As we all know by now, the Euro 2020 tournament has now been postponed due to the coronavirus pandemic. The Azzurri and its fans were looking forward to this more than any other tournament since the 2006 World Cup. A rejuvenated talent pool not seen since those heights some 14 years ago, they were one of the favourites to win it. Yet this season, it became apparent that several of the planned-to-be-breakout-stars needed just a little bit more time to develop, mentally and/or physically, facing dips in form and injury crises at the blossoming of their careers.
Nicolò Zaniolo (Roma)
Nobody is more grateful for the Euro 2020 delay than Roma’s scintillating attacking midfield talent, Nicolò Zaniolo. At a time when the Giallorossi needed an offensive spark, the 20-year-old lifted them up in several matches. Driving play forward from central and right-flanked-locations, his size and pace saw him whizz past midfielders and defenders alike to help Edin Dzeko and co. Then, just as the Lupi were fighting back against Juventus, the club’s injury plague continued - a full ACL tear.
Before the season came to a hiatus, there were questions of whether or not Zaniolo would be fit for Euro 2020. This unnerved some fans, who worried he would be returning too early. Now, young Nicolò will have an extended recuperation, which can only benefit him for the tournament, but also for overall health throughout his career.
Stefano Sensi (Inter)
One of the players Antonio Conte specifically requested for his new Inter, Sensi acted as the pendulum to link the defence to the attack. His liquid movement helped confuse the opposition, as he continuously slipped between the lines.

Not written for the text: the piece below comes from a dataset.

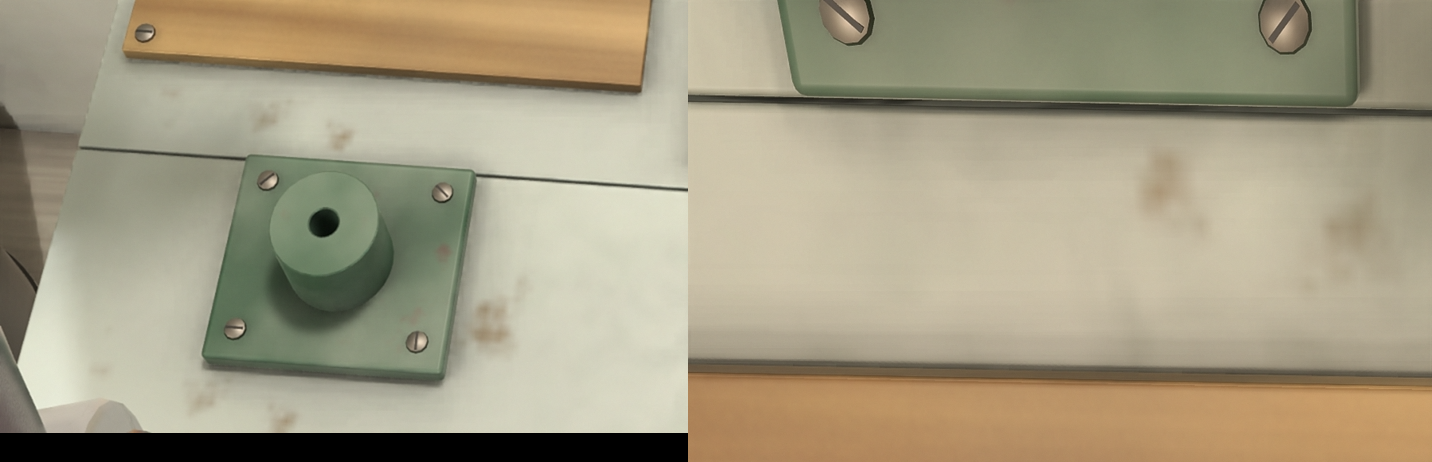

In fact, in his first six matches he scored three goals and created four assists. In his Inter debut, Sensi scored a cracker against Lecce - more a Brazilian ballet than football movement. Yet also against Juventus, Sensi’s luck turned upside down, as he suffered a tear in his adductor.
It’s unknown if Inter will make him a permanent player due to the injury and signing of Christian Eriksen. Nevertheless, he has emerged as one of Italy’s most talented midfielders and come next season he can use this downtime to ensure he’s a starter on any team he plays for.
Gianluigi Donnarumma (Milan)
Since Silvio Berlusconi relinquished the club in 2015, new investors and owners have repetitively coined the new season as “Year Zero,” while hiring and firing a host of managers, with questionable transfers and seemingly minimal strategy. One of the few, if only, bright spots of the last half-decade for the Rossoneri has been Gianluigi Donnarumma.
While the 21-year-old has seemingly been around for ages, his shot-stopping prowess sometimes allows his coach and fans alike to forget that he’s still learning. His positioning is one facet that he can improve greatly upon with the right training, but it’s subjective whether or not he can still keep learning and maturing in his “transitional” club.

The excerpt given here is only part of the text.